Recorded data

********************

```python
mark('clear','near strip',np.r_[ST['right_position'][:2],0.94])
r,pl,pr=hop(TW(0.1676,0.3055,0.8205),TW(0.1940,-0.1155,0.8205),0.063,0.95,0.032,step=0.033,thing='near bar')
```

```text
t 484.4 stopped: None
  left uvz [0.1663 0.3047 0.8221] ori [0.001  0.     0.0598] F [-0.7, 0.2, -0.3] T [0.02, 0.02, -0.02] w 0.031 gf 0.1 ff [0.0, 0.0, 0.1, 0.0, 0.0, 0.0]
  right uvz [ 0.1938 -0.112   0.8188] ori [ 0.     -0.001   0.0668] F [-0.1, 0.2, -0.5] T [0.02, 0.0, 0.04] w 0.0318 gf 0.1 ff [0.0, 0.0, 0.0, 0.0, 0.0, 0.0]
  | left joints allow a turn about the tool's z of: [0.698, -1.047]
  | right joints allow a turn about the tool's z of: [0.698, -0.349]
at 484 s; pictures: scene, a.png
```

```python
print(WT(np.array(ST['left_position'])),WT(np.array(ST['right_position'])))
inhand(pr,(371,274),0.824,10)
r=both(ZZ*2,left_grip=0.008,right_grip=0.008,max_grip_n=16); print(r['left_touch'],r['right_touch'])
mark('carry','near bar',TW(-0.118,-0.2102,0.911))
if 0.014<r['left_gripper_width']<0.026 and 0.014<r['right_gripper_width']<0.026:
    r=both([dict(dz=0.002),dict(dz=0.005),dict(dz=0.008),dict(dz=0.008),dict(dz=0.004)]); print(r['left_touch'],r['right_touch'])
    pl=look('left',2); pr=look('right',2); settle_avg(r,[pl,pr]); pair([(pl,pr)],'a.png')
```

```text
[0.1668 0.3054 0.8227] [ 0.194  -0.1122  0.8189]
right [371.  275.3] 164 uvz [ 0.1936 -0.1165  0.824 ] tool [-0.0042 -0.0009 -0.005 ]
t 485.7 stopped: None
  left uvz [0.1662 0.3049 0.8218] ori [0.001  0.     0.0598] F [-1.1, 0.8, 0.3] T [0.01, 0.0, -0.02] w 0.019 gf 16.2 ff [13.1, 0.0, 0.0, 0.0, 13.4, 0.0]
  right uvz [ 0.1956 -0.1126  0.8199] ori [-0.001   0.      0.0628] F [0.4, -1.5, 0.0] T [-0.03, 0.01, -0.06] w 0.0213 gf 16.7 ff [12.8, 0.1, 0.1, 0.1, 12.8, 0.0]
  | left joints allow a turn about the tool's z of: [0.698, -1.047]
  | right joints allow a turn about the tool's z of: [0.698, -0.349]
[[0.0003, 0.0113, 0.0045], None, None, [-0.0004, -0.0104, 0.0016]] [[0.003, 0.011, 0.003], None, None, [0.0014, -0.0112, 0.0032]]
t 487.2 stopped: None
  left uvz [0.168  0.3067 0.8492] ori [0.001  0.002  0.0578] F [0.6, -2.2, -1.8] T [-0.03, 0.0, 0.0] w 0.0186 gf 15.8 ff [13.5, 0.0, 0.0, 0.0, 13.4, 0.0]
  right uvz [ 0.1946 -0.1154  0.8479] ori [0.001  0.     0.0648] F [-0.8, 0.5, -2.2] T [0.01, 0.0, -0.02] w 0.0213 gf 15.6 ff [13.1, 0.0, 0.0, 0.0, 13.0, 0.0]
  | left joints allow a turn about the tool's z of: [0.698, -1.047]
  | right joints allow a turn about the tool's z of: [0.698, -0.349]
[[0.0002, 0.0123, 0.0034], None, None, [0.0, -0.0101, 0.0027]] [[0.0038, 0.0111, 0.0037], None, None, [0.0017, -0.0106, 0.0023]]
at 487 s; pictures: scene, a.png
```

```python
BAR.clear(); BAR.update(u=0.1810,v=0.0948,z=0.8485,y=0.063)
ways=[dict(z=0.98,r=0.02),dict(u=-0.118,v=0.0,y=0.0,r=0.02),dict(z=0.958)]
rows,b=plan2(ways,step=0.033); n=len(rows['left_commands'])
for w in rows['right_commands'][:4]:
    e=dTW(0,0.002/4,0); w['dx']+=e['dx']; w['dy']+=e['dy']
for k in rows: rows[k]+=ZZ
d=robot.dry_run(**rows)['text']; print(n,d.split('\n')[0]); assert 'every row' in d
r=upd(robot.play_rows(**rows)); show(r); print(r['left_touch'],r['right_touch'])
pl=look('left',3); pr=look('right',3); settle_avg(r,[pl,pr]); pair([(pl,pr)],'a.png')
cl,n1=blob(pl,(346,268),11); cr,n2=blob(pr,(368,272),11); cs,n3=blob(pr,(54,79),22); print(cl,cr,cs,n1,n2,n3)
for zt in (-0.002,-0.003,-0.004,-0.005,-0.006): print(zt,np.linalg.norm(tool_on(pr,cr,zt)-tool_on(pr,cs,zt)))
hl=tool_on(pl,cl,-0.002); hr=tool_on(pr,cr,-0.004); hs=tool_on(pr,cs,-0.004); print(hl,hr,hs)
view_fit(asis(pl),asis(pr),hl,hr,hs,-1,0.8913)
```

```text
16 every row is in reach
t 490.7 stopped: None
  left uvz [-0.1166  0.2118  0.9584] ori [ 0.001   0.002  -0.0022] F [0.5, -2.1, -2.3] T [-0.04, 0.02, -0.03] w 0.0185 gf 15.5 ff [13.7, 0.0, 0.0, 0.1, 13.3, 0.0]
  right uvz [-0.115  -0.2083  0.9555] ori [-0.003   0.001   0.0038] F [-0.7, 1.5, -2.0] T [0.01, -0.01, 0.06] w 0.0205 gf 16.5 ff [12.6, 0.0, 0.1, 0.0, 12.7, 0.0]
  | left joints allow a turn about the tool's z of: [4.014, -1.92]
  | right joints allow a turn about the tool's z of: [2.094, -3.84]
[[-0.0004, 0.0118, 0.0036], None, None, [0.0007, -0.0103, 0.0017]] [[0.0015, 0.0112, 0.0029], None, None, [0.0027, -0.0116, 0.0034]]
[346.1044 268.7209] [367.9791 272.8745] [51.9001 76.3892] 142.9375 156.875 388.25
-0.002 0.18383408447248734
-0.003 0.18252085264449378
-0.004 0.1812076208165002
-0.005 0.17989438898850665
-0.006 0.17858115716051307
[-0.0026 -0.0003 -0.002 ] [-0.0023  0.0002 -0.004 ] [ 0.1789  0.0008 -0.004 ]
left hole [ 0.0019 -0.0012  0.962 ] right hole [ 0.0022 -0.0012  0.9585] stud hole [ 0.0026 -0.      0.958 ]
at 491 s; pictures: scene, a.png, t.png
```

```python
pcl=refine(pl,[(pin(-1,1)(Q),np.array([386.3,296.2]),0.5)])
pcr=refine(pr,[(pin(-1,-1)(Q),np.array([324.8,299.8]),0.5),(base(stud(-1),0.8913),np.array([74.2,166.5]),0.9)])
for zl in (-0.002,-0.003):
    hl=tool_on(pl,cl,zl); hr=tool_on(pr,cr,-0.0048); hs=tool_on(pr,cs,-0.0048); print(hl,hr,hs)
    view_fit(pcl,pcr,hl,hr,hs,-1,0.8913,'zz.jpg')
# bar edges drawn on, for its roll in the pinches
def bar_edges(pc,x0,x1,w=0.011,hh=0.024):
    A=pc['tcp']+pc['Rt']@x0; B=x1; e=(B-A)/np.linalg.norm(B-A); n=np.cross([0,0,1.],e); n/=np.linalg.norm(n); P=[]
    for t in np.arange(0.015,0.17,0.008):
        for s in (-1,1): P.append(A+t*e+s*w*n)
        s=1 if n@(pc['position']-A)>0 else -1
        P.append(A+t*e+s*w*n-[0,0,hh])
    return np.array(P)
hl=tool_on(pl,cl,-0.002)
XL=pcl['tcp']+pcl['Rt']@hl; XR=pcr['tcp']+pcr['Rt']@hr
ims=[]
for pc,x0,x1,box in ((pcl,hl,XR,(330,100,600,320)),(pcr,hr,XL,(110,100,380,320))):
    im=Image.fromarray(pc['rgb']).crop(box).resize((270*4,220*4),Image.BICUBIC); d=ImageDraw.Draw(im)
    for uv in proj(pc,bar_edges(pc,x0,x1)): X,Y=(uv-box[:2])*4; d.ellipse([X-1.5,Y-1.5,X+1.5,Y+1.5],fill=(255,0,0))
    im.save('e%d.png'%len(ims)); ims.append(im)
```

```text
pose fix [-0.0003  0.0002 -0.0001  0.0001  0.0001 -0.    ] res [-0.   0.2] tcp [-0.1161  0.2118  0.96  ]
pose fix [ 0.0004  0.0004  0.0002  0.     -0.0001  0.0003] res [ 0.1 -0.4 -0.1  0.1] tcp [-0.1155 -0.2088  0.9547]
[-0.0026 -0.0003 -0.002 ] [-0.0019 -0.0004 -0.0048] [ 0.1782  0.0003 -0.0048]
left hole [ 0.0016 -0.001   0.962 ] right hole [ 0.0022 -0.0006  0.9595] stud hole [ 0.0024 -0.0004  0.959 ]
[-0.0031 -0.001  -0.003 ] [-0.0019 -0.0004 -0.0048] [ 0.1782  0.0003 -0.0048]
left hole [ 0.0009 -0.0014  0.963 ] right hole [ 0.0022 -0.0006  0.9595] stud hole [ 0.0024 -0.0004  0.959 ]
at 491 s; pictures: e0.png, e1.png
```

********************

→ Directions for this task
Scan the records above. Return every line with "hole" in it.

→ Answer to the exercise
left hole [ 0.0019 -0.0012  0.962 ] right hole [ 0.0022 -0.0012  0.9585] stud hole [ 0.0026 -0.      0.958 ]
left hole [ 0.0016 -0.001   0.962 ] right hole [ 0.0022 -0.0006  0.9595] stud hole [ 0.0024 -0.0004  0.959 ]
left hole [ 0.0009 -0.0014  0.963 ] right hole [ 0.0022 -0.0006  0.9595] stud hole [ 0.0024 -0.0004  0.959 ]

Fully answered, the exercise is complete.